Slips, trips, falls, ladders and steps are common safety issues in optical practice. They can affect patients, customers, staff, contractors and visitors in reception areas, retail spaces, consulting rooms, pre-screening areas, stockrooms, toilets, stairways, entrances and during domiciliary visits.

This course is for the whole optical team: optical assistants, reception and admin staff, retail and dispensing staff, clinical staff, managers, locums, temporary staff, cleaners and anyone who works in or supports optical services. It focuses on practical workplace safety rather than clinical falls assessment.
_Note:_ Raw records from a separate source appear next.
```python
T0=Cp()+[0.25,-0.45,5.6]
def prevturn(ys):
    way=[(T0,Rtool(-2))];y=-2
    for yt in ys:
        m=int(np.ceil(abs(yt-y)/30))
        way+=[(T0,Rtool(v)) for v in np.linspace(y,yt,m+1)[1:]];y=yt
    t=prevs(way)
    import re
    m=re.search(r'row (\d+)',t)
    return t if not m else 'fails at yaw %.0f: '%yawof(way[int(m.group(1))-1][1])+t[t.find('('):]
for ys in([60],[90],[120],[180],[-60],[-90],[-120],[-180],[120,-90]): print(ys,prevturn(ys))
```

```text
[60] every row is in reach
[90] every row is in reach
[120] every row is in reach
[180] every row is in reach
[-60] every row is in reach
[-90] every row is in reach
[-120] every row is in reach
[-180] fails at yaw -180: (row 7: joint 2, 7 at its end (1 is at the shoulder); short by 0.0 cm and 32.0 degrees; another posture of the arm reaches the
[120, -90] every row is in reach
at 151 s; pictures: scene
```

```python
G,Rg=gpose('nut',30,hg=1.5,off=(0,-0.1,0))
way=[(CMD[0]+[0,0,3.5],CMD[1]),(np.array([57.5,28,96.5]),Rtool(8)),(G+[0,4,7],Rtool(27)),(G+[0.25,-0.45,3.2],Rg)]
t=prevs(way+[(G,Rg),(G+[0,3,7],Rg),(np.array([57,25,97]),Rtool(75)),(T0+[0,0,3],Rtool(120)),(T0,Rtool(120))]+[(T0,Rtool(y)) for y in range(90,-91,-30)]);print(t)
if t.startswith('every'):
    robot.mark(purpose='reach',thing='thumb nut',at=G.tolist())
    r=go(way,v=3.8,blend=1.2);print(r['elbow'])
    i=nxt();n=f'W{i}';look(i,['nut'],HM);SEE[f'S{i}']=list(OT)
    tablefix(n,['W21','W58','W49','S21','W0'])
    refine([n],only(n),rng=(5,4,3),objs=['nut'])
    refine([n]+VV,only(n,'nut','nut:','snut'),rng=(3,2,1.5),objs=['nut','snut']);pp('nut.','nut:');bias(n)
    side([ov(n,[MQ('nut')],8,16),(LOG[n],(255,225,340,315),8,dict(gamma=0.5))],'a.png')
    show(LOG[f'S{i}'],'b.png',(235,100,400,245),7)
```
Many hazards are ordinary and familiar: wet entrances, loose mats, boxes from deliveries, frame displays, cables, bags, stools, poor lighting, stairs, rushed cleaning, awkward storage and using a chair instead of proper access equipment. Familiar hazards still require action to prevent harm.

Why this course matters

  • Optical practices are public spaces: patients and customers may not know the layout and some will have reduced vision, mobility issues, fatigue, children with them or anxiety about their appointment.
  • Small hazards can cause serious harm: a low cable, wet patch or loose mat can lead to injury, distress, cancelled clinics and avoidable staff absence.
  • Low-height access is still work at height: standing on chairs, boxes, counters or unstable stools is an unsafe shortcut.
  • Everyone can help: staff often spot hazards before managers do.
  • Reporting prevents repeat incidents: recording near misses and recurring problems shows where the system needs a fix.

A simple learner spine

  • See it: notice wet floors, clutter, poor lighting, uneven surfaces, blocked routes and unsafe access.
  • Sort it: remove simple hazards if you can do so safely.
  • Stop if unsafe: do not improvise with chairs, boxes or unstable steps.
  • Report it: tell the right person and record hazards, near misses or incidents clearly.
  • Learn from it: repeated problems need a practical control, not just another reminder.

By the end of the course you should be better able to spot common hazards, control what you can safely control, use steps and ladders only when appropriate, respond sensibly after a fall and report issues in a way that helps the practice improve.